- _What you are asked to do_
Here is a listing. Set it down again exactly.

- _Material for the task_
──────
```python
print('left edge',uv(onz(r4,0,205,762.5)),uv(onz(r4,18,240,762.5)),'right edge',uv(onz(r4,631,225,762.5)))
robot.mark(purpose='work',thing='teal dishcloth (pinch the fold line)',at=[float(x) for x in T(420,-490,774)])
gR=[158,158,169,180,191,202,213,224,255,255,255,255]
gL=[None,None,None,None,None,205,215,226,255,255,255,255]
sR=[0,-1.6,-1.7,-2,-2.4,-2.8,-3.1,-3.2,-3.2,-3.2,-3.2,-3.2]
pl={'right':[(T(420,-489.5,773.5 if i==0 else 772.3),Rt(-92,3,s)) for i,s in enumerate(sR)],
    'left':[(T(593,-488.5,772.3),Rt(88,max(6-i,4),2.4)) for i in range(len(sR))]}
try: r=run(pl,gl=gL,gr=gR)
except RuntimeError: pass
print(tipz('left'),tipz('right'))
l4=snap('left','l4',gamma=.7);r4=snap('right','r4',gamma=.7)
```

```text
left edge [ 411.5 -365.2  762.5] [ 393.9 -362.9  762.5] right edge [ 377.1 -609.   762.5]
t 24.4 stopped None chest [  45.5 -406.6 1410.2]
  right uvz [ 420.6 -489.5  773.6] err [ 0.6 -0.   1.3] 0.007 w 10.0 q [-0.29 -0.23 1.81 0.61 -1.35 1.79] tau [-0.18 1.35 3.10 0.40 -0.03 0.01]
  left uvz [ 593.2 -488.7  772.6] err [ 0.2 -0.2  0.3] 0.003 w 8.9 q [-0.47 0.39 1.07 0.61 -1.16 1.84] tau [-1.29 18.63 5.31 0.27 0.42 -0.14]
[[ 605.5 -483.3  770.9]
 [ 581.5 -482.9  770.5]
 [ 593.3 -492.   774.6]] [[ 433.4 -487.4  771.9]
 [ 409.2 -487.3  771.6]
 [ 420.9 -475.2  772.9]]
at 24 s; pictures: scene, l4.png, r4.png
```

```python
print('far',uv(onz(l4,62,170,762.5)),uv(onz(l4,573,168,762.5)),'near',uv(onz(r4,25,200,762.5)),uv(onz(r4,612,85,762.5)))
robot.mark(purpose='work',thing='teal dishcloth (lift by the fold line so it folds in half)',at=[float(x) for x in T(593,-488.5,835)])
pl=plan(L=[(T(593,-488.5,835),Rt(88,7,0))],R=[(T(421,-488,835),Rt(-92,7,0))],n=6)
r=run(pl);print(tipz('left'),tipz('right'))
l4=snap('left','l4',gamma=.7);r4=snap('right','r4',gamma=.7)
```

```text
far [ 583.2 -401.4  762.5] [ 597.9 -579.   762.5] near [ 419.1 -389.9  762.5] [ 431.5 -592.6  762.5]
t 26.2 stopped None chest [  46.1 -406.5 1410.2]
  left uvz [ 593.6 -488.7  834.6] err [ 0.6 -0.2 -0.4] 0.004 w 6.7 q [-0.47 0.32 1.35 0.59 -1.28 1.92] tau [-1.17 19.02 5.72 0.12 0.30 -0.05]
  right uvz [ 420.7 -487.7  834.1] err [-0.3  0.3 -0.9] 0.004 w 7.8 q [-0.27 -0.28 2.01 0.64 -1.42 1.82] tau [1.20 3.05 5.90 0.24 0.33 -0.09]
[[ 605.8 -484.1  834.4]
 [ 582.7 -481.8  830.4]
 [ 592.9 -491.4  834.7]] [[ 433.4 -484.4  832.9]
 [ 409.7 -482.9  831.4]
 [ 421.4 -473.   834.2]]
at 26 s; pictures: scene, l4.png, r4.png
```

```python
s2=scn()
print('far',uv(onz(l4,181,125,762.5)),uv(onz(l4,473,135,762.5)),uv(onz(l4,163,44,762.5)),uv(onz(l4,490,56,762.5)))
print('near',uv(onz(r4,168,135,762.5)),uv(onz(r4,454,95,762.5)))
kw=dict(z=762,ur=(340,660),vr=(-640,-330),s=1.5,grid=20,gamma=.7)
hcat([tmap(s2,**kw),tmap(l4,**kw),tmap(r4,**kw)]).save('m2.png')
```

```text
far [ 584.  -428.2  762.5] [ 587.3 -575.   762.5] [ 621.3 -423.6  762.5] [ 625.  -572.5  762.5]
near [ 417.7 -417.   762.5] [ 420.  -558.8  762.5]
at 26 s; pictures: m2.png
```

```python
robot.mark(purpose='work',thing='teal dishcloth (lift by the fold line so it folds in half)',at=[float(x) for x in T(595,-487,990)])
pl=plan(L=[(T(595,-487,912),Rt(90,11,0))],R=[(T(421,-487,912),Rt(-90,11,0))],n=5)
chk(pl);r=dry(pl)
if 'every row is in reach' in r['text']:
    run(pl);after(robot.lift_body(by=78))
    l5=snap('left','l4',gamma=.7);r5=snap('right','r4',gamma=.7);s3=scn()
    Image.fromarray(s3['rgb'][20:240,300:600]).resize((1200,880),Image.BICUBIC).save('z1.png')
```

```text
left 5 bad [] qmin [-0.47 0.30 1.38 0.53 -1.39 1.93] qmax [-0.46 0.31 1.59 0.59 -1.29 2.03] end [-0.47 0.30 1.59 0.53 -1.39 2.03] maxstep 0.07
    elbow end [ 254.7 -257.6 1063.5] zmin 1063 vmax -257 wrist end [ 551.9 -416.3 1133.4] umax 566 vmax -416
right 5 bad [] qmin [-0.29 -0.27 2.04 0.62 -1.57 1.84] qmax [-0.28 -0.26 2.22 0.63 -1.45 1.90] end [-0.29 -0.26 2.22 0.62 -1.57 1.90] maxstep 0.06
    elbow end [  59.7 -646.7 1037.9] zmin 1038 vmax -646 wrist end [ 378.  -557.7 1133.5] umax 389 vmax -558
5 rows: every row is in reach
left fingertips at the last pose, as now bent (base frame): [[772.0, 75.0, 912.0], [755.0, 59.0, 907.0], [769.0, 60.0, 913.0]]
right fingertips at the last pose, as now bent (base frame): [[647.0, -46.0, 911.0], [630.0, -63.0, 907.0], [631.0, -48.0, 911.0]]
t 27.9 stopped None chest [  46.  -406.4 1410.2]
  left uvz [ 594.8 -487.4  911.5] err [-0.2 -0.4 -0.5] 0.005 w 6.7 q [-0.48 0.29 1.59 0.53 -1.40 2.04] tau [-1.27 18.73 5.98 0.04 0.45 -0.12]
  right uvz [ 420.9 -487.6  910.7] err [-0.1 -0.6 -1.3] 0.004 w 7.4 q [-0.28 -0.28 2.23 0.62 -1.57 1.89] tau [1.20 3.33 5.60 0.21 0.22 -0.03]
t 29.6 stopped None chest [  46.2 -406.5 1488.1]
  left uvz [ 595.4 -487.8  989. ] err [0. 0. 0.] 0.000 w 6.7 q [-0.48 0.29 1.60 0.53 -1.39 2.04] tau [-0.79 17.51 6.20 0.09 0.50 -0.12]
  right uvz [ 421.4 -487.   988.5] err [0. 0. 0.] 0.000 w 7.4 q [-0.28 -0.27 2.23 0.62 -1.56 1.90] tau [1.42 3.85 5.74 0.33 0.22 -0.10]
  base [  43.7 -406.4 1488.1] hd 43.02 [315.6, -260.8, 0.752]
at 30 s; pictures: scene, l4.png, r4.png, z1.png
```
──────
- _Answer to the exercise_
```python
print('left edge',uv(onz(r4,0,205,762.5)),uv(onz(r4,18,240,762.5)),'right edge',uv(onz(r4,631,225,762.5)))
robot.mark(purpose='work',thing='teal dishcloth (pinch the fold line)',at=[float(x) for x in T(420,-490,774)])
gR=[158,158,169,180,191,202,213,224,255,255,255,255]
gL=[None,None,None,None,None,205,215,226,255,255,255,255]
sR=[0,-1.6,-1.7,-2,-2.4,-2.8,-3.1,-3.2,-3.2,-3.2,-3.2,-3.2]
pl={'right':[(T(420,-489.5,773.5 if i==0 else 772.3),Rt(-92,3,s)) for i,s in enumerate(sR)],
    'left':[(T(593,-488.5,772.3),Rt(88,max(6-i,4),2.4)) for i in range(len(sR))]}
try: r=run(pl,gl=gL,gr=gR)
except RuntimeError: pass
print(tipz('left'),tipz('right'))
l4=snap('left','l4',gamma=.7);r4=snap('right','r4',gamma=.7)
```

```text
left edge [ 411.5 -365.2  762.5] [ 393.9 -362.9  762.5] right edge [ 377.1 -609.   762.5]
t 24.4 stopped None chest [  45.5 -406.6 1410.2]
  right uvz [ 420.6 -489.5  773.6] err [ 0.6 -0.   1.3] 0.007 w 10.0 q [-0.29 -0.23 1.81 0.61 -1.35 1.79] tau [-0.18 1.35 3.10 0.40 -0.03 0.01]
  left uvz [ 593.2 -488.7  772.6] err [ 0.2 -0.2  0.3] 0.003 w 8.9 q [-0.47 0.39 1.07 0.61 -1.16 1.84] tau [-1.29 18.63 5.31 0.27 0.42 -0.14]
[[ 605.5 -483.3  770.9]
 [ 581.5 -482.9  770.5]
 [ 593.3 -492.   774.6]] [[ 433.4 -487.4  771.9]
 [ 409.2 -487.3  771.6]
 [ 420.9 -475.2  772.9]]
at 24 s; pictures: scene, l4.png, r4.png
```

```python
print('far',uv(onz(l4,62,170,762.5)),uv(onz(l4,573,168,762.5)),'near',uv(onz(r4,25,200,762.5)),uv(onz(r4,612,85,762.5)))
robot.mark(purpose='work',thing='teal dishcloth (lift by the fold line so it folds in half)',at=[float(x) for x in T(593,-488.5,835)])
pl=plan(L=[(T(593,-488.5,835),Rt(88,7,0))],R=[(T(421,-488,835),Rt(-92,7,0))],n=6)
r=run(pl);print(tipz('left'),tipz('right'))
l4=snap('left','l4',gamma=.7);r4=snap('right','r4',gamma=.7)
```

```text
far [ 583.2 -401.4  762.5] [ 597.9 -579.   762.5] near [ 419.1 -389.9  762.5] [ 431.5 -592.6  762.5]
t 26.2 stopped None chest [  46.1 -406.5 1410.2]
  left uvz [ 593.6 -488.7  834.6] err [ 0.6 -0.2 -0.4] 0.004 w 6.7 q [-0.47 0.32 1.35 0.59 -1.28 1.92] tau [-1.17 19.02 5.72 0.12 0.30 -0.05]
  right uvz [ 420.7 -487.7  834.1] err [-0.3  0.3 -0.9] 0.004 w 7.8 q [-0.27 -0.28 2.01 0.64 -1.42 1.82] tau [1.20 3.05 5.90 0.24 0.33 -0.09]
[[ 605.8 -484.1  834.4]
 [ 582.7 -481.8  830.4]
 [ 592.9 -491.4  834.7]] [[ 433.4 -484.4  832.9]
 [ 409.7 -482.9  831.4]
 [ 421.4 -473.   834.2]]
at 26 s; pictures: scene, l4.png, r4.png
```

```python
s2=scn()
print('far',uv(onz(l4,181,125,762.5)),uv(onz(l4,473,135,762.5)),uv(onz(l4,163,44,762.5)),uv(onz(l4,490,56,762.5)))
print('near',uv(onz(r4,168,135,762.5)),uv(onz(r4,454,95,762.5)))
kw=dict(z=762,ur=(340,660),vr=(-640,-330),s=1.5,grid=20,gamma=.7)
hcat([tmap(s2,**kw),tmap(l4,**kw),tmap(r4,**kw)]).save('m2.png')
```

```text
far [ 584.  -428.2  762.5] [ 587.3 -575.   762.5] [ 621.3 -423.6  762.5] [ 625.  -572.5  762.5]
near [ 417.7 -417.   762.5] [ 420.  -558.8  762.5]
at 26 s; pictures: m2.png
```

```python
robot.mark(purpose='work',thing='teal dishcloth (lift by the fold line so it folds in half)',at=[float(x) for x in T(595,-487,990)])
pl=plan(L=[(T(595,-487,912),Rt(90,11,0))],R=[(T(421,-487,912),Rt(-90,11,0))],n=5)
chk(pl);r=dry(pl)
if 'every row is in reach' in r['text']:
    run(pl);after(robot.lift_body(by=78))
    l5=snap('left','l4',gamma=.7);r5=snap('right','r4',gamma=.7);s3=scn()
    Image.fromarray(s3['rgb'][20:240,300:600]).resize((1200,880),Image.BICUBIC).save('z1.png')
```

```text
left 5 bad [] qmin [-0.47 0.30 1.38 0.53 -1.39 1.93] qmax [-0.46 0.31 1.59 0.59 -1.29 2.03] end [-0.47 0.30 1.59 0.53 -1.39 2.03] maxstep 0.07
    elbow end [ 254.7 -257.6 1063.5] zmin 1063 vmax -257 wrist end [ 551.9 -416.3 1133.4] umax 566 vmax -416
right 5 bad [] qmin [-0.29 -0.27 2.04 0.62 -1.57 1.84] qmax [-0.28 -0.26 2.22 0.63 -1.45 1.90] end [-0.29 -0.26 2.22 0.62 -1.57 1.90] maxstep 0.06
    elbow end [  59.7 -646.7 1037.9] zmin 1038 vmax -646 wrist end [ 378.  -557.7 1133.5] umax 389 vmax -558
5 rows: every row is in reach
left fingertips at the last pose, as now bent (base frame): [[772.0, 75.0, 912.0], [755.0, 59.0, 907.0], [769.0, 60.0, 913.0]]
right fingertips at the last pose, as now bent (base frame): [[647.0, -46.0, 911.0], [630.0, -63.0, 907.0], [631.0, -48.0, 911.0]]
t 27.9 stopped None chest [  46.  -406.4 1410.2]
  left uvz [ 594.8 -487.4  911.5] err [-0.2 -0.4 -0.5] 0.005 w 6.7 q [-0.48 0.29 1.59 0.53 -1.40 2.04] tau [-1.27 18.73 5.98 0.04 0.45 -0.12]
  right uvz [ 420.9 -487.6  910.7] err [-0.1 -0.6 -1.3] 0.004 w 7.4 q [-0.28 -0.28 2.23 0.62 -1.57 1.89] tau [1.20 3.33 5.60 0.21 0.22 -0.03]
t 29.6 stopped None chest [  46.2 -406.5 1488.1]
  left uvz [ 595.4 -487.8  989. ] err [0. 0. 0.] 0.000 w 6.7 q [-0.48 0.29 1.60 0.53 -1.39 2.04] tau [-0.79 17.51 6.20 0.09 0.50 -0.12]
  right uvz [ 421.4 -487.   988.5] err [0. 0. 0.] 0.000 w 7.4 q [-0.28 -0.27 2.23 0.62 -1.56 1.90] tau [1.42 3.85 5.74 0.33 0.22 -0.10]
  base [  43.7 -406.4 1488.1] hd 43.02 [315.6, -260.8, 0.752]
at 30 s; pictures: scene, l4.png, r4.png, z1.png
```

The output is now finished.